— Догадываюсь, как ты дошел до этого. Вырос в порядочной семье, все у тебя было. И мать, и отец работали только на тебя, потому что ты — единственный ребенок. С пеленок ты рос эгоистом. Школу окончил прилично, потому что родители были близки с классным руководителем или с замдиректора. В университет поступил с привилегией. Экзамены сдавал еле-еле, тебя освобождали от летних трудовых бригад. Купили тебе машину, чтобы на море не ездил поездом. Университет закончил двумя-тремя годами позже и, естественно, диплом у тебя неважный, но отец поднял на ноги знакомых и тебя устроили на приличную работу. Легкая служба, командировки за границу, красивые сотрудницы. Некоторые из них постепенно стали с тобой близки. Потом ты захотел отдельную квартиру. И родители нашли такую, почти в центре, с хорошими соседями. Твоя старая машина уже не имела вида, и поэтому тебе купили новую. Последствия налицо. Вот так ты и жил, молодой человек.
Лежащий вздохнул и устало закрыл глаза. Стоявший продолжал:
— А все могло быть по-другому. Если бы у тебя был брат или сестра, ты с детства привык бы заботиться о них, делиться с ними. Тогда осознал бы, что без школы — никуда, хорошо бы учился и постепенно сформировался как трудолюбивый и разумный человек. Обязательно проявил бы себя в какой-нибудь области и был бы полезным обществу. Братьям и сестрам служил бы примером. Мог быть отличником в школе и в университете. По конкурсу занял бы хорошую должность и двигал науку и технику вперед. Женился бы на девушке сходных взглядов, способной, создал здоровую и дружную семью, имел много детей и правильно их воспитывал. У тебя было бы все, и добился бы ты этого честным трудом, и не стыдил…
— Доктор, — перебила его медсестра, — у пациента сердце остановилось.
Врач взглянул на нее, потом на тело на операционном столе и сказал:
— Не выслушал меня до конца, потому что критику никто не любит. Уверен, что если бы он не умер, начал бы новую жизнь.
— Конечно, доктор, — ответила сестра. — Вы говорили восхитительно, но начать-то надо было с операции.

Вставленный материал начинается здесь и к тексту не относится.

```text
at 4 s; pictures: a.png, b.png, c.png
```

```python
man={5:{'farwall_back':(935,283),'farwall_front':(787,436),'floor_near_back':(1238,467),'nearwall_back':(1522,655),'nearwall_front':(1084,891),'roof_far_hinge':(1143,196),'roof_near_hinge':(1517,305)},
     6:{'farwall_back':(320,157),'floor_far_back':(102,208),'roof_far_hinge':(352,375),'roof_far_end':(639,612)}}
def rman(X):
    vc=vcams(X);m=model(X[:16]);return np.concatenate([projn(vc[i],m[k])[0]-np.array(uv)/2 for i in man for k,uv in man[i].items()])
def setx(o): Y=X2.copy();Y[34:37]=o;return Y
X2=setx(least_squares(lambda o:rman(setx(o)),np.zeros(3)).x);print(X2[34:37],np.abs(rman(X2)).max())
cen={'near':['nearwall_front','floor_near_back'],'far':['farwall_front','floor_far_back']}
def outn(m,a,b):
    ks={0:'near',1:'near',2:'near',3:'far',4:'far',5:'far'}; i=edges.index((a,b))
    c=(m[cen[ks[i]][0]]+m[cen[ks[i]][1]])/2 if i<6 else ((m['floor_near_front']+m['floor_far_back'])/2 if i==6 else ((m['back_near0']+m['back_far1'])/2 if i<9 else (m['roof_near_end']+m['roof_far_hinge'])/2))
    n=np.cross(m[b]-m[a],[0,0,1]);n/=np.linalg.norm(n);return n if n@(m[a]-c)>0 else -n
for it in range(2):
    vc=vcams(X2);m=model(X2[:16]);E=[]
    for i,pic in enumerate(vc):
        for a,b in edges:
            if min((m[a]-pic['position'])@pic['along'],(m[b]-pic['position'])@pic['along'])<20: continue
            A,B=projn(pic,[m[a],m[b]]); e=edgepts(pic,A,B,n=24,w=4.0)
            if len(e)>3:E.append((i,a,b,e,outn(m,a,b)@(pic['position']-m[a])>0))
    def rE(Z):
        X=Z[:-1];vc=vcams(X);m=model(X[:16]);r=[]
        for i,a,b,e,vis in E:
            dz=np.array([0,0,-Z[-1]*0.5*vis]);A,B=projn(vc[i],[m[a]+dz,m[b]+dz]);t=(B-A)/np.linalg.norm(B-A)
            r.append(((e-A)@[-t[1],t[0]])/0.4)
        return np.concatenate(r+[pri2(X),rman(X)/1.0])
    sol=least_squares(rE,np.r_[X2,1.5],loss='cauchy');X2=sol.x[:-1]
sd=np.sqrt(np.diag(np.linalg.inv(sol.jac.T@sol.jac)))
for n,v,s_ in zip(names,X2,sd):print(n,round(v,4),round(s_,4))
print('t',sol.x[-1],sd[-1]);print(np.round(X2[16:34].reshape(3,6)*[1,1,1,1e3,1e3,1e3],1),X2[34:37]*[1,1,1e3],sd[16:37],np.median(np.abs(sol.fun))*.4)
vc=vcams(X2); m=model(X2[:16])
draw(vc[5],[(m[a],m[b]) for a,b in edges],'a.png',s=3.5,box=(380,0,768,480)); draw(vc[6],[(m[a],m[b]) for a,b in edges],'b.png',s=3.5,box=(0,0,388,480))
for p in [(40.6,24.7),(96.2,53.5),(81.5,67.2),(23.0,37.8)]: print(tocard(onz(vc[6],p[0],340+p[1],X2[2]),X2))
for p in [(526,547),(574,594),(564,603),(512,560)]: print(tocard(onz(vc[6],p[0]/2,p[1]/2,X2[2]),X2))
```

Йордан Попов. Обманутая, униженная и оскорбленная
Естественно, я мог бы выглядеть намного лучше. «Стрелки» на брюках держатся только в первые несколько дней как от портного. Мой вечный кожаный пиджак не изменился особенно за все эти годы, хотя в двух местах подкладка здорово протерлась. Не могу сказать, что хожу гладко выбритым, так как лезвием пользуюсь, что называется, до степени риска. Чувствую себя старым и обрюзгшим. С работы возвращаюсь усталым, облачаюсь в пижаму и сажусь перед телевизором. Закатываю штанины и погружаю ноги в таз с соленой водой. Со стороны, пожалуй, картина не очень привлекательная. Но мне не для кого стараться.
Моя супруга Камелия возвращается с работы часам к шести вечера. Если она заходила в магазин, то принесет то же, что я купил за час-два до ее прихода. Я купил хлеб — и она тащит буханку. Купил полкило брынзы — и она. Думал, что компот из малины — редкость, однако ничего подобного — она купила такой же. Единственное место, где продаются бублики, — это вокзал. Покупаю два и прихожу домой. Первое, что я вижу на кухонном столе, — купленные ею бублики. Что она делала на вокзале, если работает на другом конце города?
Встречала зарубежных гостей.
Все совпадения такого характера кажутся мне ужасно досадными. Она считает это телепатией, но манера, с какой она это утверждает, не свидетельствует о глубоком внутреннем убеждении.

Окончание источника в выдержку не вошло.